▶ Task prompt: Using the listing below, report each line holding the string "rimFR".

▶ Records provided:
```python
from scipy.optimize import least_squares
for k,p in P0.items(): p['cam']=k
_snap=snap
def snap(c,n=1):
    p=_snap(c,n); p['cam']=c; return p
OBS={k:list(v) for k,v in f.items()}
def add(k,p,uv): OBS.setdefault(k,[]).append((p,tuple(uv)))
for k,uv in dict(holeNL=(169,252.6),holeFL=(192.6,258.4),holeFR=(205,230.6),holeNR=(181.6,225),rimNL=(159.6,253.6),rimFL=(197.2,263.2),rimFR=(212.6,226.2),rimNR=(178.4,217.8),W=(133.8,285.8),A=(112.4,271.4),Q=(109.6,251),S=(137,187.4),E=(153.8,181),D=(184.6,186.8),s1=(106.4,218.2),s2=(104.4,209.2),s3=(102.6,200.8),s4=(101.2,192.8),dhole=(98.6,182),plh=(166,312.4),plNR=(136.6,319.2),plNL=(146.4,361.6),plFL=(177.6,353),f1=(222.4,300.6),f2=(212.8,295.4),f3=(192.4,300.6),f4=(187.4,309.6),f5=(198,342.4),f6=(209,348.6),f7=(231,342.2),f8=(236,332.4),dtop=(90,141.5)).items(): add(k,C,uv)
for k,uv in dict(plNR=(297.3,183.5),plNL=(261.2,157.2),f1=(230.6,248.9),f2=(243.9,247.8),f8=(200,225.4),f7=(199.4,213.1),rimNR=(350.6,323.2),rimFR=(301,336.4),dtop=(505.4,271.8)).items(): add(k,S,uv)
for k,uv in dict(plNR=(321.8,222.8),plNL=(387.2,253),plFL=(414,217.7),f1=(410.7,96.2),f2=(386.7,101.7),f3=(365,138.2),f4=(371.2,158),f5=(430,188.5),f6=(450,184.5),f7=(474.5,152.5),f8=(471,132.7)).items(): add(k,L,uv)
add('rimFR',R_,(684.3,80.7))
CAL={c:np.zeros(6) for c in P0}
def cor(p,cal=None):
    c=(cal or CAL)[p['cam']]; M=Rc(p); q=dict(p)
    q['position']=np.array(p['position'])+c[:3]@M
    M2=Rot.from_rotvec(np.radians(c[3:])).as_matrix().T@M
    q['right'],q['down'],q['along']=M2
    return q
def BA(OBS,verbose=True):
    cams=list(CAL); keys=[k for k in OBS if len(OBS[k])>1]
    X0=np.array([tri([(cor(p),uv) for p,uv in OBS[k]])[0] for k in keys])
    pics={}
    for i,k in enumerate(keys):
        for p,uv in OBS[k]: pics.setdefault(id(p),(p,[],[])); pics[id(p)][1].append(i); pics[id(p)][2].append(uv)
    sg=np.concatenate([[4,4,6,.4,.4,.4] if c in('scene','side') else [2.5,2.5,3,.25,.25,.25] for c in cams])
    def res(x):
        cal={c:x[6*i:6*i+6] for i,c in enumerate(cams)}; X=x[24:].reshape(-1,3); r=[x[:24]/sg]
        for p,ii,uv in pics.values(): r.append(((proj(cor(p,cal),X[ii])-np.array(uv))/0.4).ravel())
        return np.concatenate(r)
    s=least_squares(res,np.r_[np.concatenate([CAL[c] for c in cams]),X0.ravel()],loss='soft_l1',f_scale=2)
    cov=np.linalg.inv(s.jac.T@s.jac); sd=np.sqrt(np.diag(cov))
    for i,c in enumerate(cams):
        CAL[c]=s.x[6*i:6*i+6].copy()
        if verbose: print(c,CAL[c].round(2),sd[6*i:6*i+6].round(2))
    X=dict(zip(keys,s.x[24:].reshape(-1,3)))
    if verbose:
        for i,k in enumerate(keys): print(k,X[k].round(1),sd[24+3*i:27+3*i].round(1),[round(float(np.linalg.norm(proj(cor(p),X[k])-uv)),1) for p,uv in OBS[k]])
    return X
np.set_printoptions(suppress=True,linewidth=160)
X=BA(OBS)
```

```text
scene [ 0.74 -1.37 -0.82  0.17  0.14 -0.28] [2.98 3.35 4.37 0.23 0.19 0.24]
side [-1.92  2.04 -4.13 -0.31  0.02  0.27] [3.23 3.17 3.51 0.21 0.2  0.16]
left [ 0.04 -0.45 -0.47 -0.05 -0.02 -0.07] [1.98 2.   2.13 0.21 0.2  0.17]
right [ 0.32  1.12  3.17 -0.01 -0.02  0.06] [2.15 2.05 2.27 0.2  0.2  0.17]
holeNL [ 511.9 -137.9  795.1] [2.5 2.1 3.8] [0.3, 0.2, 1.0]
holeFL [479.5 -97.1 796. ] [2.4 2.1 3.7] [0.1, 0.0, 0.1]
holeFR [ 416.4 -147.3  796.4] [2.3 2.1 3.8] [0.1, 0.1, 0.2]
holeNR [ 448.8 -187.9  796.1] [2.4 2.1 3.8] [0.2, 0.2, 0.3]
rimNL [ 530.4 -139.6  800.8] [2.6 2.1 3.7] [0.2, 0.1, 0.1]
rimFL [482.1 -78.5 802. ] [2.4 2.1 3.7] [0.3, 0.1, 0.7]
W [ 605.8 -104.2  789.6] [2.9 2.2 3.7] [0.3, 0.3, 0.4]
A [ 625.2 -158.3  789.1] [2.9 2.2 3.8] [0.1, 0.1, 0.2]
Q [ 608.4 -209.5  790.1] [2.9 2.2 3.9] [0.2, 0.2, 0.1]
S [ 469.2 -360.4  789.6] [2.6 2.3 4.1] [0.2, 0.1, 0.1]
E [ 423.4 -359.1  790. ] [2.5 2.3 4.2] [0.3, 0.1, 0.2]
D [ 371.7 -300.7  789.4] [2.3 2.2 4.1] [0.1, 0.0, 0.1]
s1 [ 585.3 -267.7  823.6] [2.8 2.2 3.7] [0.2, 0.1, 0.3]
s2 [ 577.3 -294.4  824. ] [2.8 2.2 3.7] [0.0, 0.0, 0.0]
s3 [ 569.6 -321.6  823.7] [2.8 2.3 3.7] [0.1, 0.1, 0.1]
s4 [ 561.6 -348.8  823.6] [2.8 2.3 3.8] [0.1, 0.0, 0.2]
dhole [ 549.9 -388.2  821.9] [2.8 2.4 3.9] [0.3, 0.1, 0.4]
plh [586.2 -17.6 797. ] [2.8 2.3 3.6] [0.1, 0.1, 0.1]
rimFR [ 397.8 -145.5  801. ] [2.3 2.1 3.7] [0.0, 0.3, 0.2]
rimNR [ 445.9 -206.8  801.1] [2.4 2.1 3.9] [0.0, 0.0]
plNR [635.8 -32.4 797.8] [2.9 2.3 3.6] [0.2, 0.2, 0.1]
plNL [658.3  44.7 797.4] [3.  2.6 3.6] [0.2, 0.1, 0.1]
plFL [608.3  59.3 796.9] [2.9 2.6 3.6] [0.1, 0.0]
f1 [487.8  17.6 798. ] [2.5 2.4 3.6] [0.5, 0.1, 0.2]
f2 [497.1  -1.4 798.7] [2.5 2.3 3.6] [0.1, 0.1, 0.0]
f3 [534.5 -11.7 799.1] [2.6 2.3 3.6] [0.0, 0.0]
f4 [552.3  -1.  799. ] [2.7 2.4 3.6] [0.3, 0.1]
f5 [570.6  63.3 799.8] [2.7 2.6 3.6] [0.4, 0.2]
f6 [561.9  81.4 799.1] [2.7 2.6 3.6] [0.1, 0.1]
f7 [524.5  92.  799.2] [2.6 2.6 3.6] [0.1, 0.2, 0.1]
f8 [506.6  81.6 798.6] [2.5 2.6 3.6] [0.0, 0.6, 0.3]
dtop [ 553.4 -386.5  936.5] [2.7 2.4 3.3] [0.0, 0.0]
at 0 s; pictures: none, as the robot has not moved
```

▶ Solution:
for k,uv in dict(holeNL=(169,252.6),holeFL=(192.6,258.4),holeFR=(205,230.6),holeNR=(181.6,225),rimNL=(159.6,253.6),rimFL=(197.2,263.2),rimFR=(212.6,226.2),rimNR=(178.4,217.8),W=(133.8,285.8),A=(112.4,271.4),Q=(109.6,251),S=(137,187.4),E=(153.8,181),D=(184.6,186.8),s1=(106.4,218.2),s2=(104.4,209.2),s3=(102.6,200.8),s4=(101.2,192.8),dhole=(98.6,182),plh=(166,312.4),plNR=(136.6,319.2),plNL=(146.4,361.6),plFL=(177.6,353),f1=(222.4,300.6),f2=(212.8,295.4),f3=(192.4,300.6),f4=(187.4,309.6),f5=(198,342.4),f6=(209,348.6),f7=(231,342.2),f8=(236,332.4),dtop=(90,141.5)).items(): add(k,C,uv)
for k,uv in dict(plNR=(297.3,183.5),plNL=(261.2,157.2),f1=(230.6,248.9),f2=(243.9,247.8),f8=(200,225.4),f7=(199.4,213.1),rimNR=(350.6,323.2),rimFR=(301,336.4),dtop=(505.4,271.8)).items(): add(k,S,uv)
add('rimFR',R_,(684.3,80.7))
rimFR [ 397.8 -145.5  801. ] [2.3 2.1 3.7] [0.0, 0.3, 0.2]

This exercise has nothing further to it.